Research output: Contribution to journalArticlepeer-review

47 Scopus citations

Abstract

This study focuses on the potential capability of numerous machine learning models, namely CatBoost, GradientBoosting, HistGradientBoosting, ExtraTrees, XGBoost, DecisionTree, Bagging, light gradient boosting machine (LGBM), GaussianProcess, artificial neural network (ANN), and light long short-term memory (LightLSTM). These models were investigated to predict the photocatalytic degradation of malachite green from wastewater using various NM-BiFeO3 composites. A comprehensive databank of 1200 data points was generated under various experimental conditions.
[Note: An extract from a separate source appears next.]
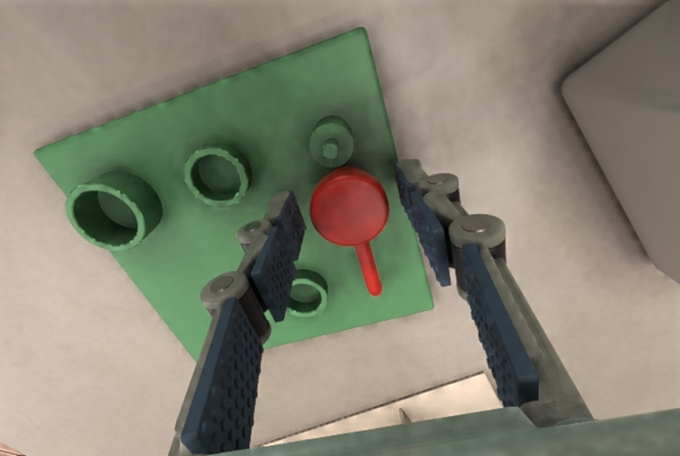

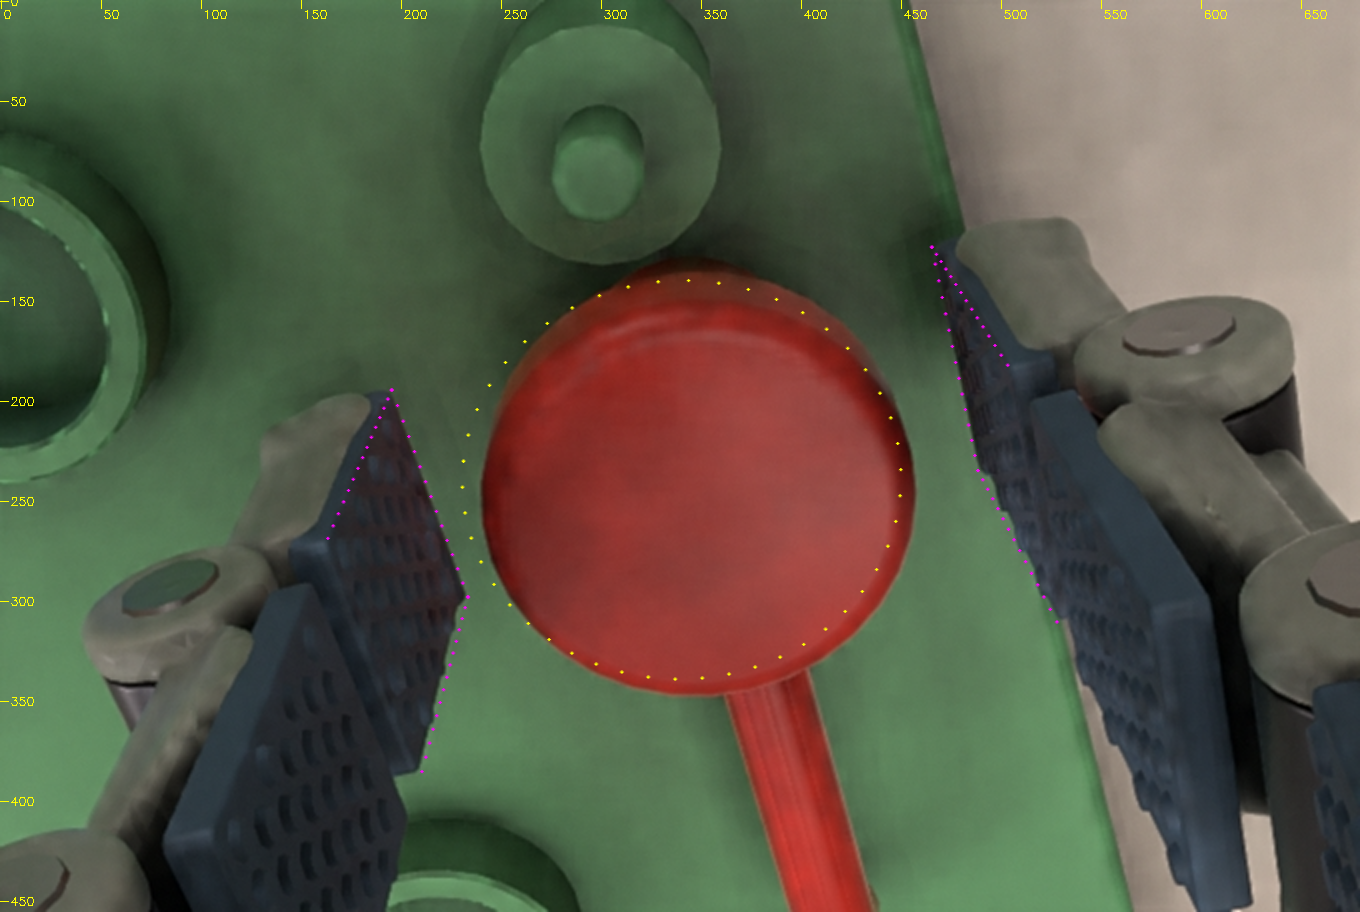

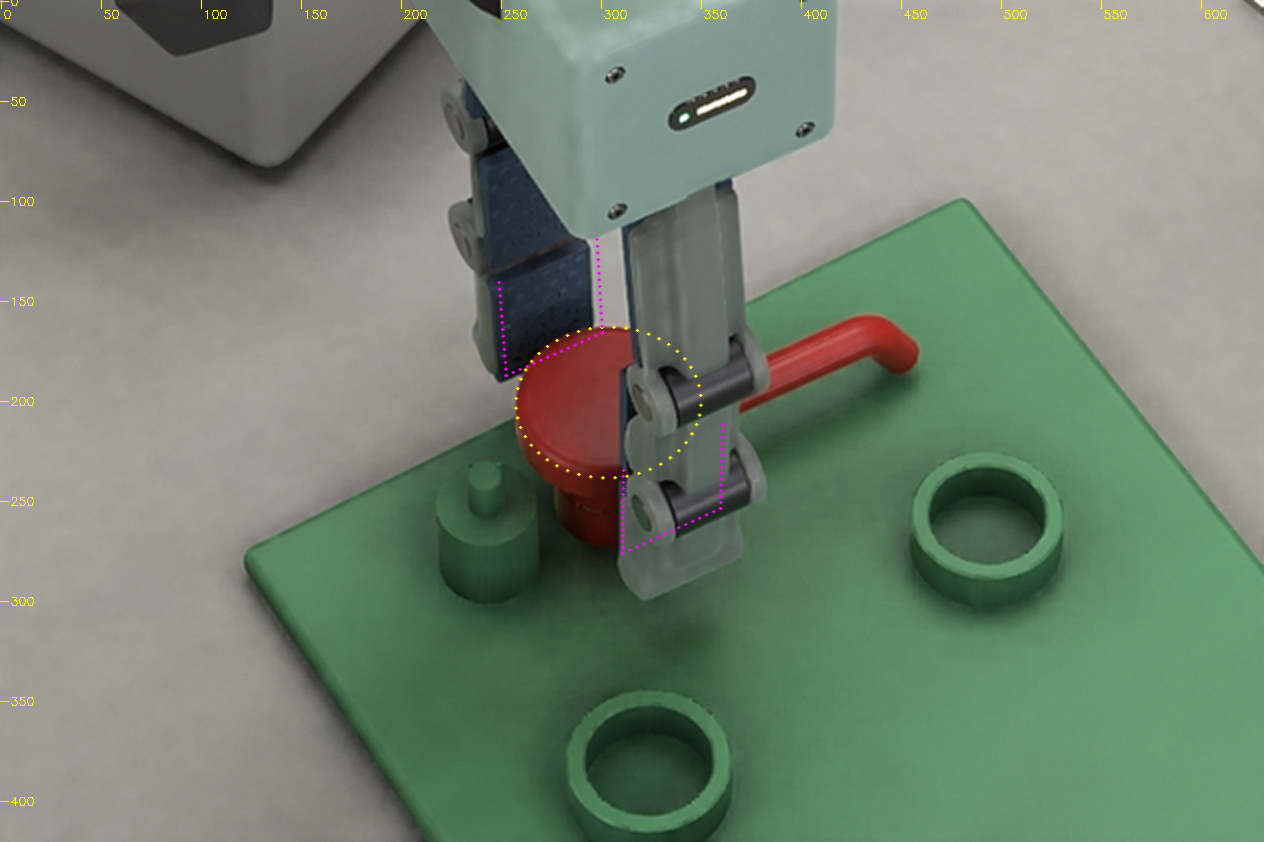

The ten input variables selected were the catalyst type, reaction time, light intensity, initial concentration, catalyst loading, solution pH, humic acid concentration, anions, surface area, and pore volume of various photocatalysts. The MG dye degradation efficiency was selected as the output variable. An evaluation of the performance metrics suggested that the CatBoost model, with the highest test coefficient of determination (0.99) and lowest mean absolute error (0.64) and root-mean-square error (1.34), outperformed all other models. The CatBoost model showed that the photocatalytic reaction conditions were more important than the material properties. The modeling results suggested that the optimized process conditions were a light intensity of 105 W, catalyst loading of 1.5 g/L, initial MG dye concentration of 5 mg/L and solution pH of 7. Finally, the implications and drawbacks of the current study were stated in detail.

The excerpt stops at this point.